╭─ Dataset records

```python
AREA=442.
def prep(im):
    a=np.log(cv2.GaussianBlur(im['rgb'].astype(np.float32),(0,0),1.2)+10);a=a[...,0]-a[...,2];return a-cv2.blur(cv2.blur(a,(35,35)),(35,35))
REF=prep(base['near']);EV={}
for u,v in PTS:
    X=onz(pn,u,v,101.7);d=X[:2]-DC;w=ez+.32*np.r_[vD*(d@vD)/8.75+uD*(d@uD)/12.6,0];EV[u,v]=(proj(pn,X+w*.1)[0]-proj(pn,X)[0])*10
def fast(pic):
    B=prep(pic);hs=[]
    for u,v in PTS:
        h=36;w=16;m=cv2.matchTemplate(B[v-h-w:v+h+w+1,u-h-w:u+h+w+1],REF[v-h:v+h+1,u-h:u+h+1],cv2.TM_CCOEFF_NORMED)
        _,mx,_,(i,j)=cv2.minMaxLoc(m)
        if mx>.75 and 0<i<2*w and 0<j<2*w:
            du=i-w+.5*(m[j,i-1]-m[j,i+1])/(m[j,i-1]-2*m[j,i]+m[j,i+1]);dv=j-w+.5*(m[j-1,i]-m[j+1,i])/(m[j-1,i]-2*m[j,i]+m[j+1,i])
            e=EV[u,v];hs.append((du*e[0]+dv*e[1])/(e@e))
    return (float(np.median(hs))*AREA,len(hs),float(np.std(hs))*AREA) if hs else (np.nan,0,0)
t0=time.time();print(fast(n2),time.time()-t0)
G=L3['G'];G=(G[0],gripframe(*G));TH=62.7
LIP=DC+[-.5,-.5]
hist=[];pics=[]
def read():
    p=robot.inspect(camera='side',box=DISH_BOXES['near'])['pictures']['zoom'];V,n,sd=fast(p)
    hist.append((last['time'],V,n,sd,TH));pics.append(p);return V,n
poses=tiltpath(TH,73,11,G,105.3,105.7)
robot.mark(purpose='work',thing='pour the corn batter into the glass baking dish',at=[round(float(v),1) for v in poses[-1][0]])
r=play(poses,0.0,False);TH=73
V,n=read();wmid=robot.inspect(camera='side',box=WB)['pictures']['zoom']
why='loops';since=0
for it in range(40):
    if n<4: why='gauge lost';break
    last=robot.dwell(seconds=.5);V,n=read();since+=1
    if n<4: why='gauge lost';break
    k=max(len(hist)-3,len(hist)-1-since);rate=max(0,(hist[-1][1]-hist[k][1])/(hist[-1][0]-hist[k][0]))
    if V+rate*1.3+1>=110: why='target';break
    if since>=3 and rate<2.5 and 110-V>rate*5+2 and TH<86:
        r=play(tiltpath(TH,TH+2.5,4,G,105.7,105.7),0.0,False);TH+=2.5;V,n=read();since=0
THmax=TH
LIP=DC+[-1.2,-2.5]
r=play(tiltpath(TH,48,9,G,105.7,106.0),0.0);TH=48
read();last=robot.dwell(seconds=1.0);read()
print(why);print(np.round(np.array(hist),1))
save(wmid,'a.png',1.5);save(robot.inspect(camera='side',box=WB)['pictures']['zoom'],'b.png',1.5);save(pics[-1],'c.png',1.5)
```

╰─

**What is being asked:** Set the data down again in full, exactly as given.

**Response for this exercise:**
```python
AREA=442.
def prep(im):
    a=np.log(cv2.GaussianBlur(im['rgb'].astype(np.float32),(0,0),1.2)+10);a=a[...,0]-a[...,2];return a-cv2.blur(cv2.blur(a,(35,35)),(35,35))
REF=prep(base['near']);EV={}
for u,v in PTS:
    X=onz(pn,u,v,101.7);d=X[:2]-DC;w=ez+.32*np.r_[vD*(d@vD)/8.75+uD*(d@uD)/12.6,0];EV[u,v]=(proj(pn,X+w*.1)[0]-proj(pn,X)[0])*10
def fast(pic):
    B=prep(pic);hs=[]
    for u,v in PTS:
        h=36;w=16;m=cv2.matchTemplate(B[v-h-w:v+h+w+1,u-h-w:u+h+w+1],REF[v-h:v+h+1,u-h:u+h+1],cv2.TM_CCOEFF_NORMED)
        _,mx,_,(i,j)=cv2.minMaxLoc(m)
        if mx>.75 and 0<i<2*w and 0<j<2*w:
            du=i-w+.5*(m[j,i-1]-m[j,i+1])/(m[j,i-1]-2*m[j,i]+m[j,i+1]);dv=j-w+.5*(m[j-1,i]-m[j+1,i])/(m[j-1,i]-2*m[j,i]+m[j+1,i])
            e=EV[u,v];hs.append((du*e[0]+dv*e[1])/(e@e))
    return (float(np.median(hs))*AREA,len(hs),float(np.std(hs))*AREA) if hs else (np.nan,0,0)
t0=time.time();print(fast(n2),time.time()-t0)
G=L3['G'];G=(G[0],gripframe(*G));TH=62.7
LIP=DC+[-.5,-.5]
hist=[];pics=[]
def read():
    p=robot.inspect(camera='side',box=DISH_BOXES['near'])['pictures']['zoom'];V,n,sd=fast(p)
    hist.append((last['time'],V,n,sd,TH));pics.append(p);return V,n
poses=tiltpath(TH,73,11,G,105.3,105.7)
robot.mark(purpose='work',thing='pour the corn batter into the glass baking dish',at=[round(float(v),1) for v in poses[-1][0]])
r=play(poses,0.0,False);TH=73
V,n=read();wmid=robot.inspect(camera='side',box=WB)['pictures']['zoom']
why='loops';since=0
for it in range(40):
    if n<4: why='gauge lost';break
    last=robot.dwell(seconds=.5);V,n=read();since+=1
    if n<4: why='gauge lost';break
    k=max(len(hist)-3,len(hist)-1-since);rate=max(0,(hist[-1][1]-hist[k][1])/(hist[-1][0]-hist[k][0]))
    if V+rate*1.3+1>=110: why='target';break
    if since>=3 and rate<2.5 and 110-V>rate*5+2 and TH<86:
        r=play(tiltpath(TH,TH+2.5,4,G,105.7,105.7),0.0,False);TH+=2.5;V,n=read();since=0
THmax=TH
LIP=DC+[-1.2,-2.5]
r=play(tiltpath(TH,48,9,G,105.7,106.0),0.0);TH=48
read();last=robot.dwell(seconds=1.0);read()
print(why);print(np.round(np.array(hist),1))
save(wmid,'a.png',1.5);save(robot.inspect(camera='side',box=WB)['pictures']['zoom'],'b.png',1.5);save(pics[-1],'c.png',1.5)
```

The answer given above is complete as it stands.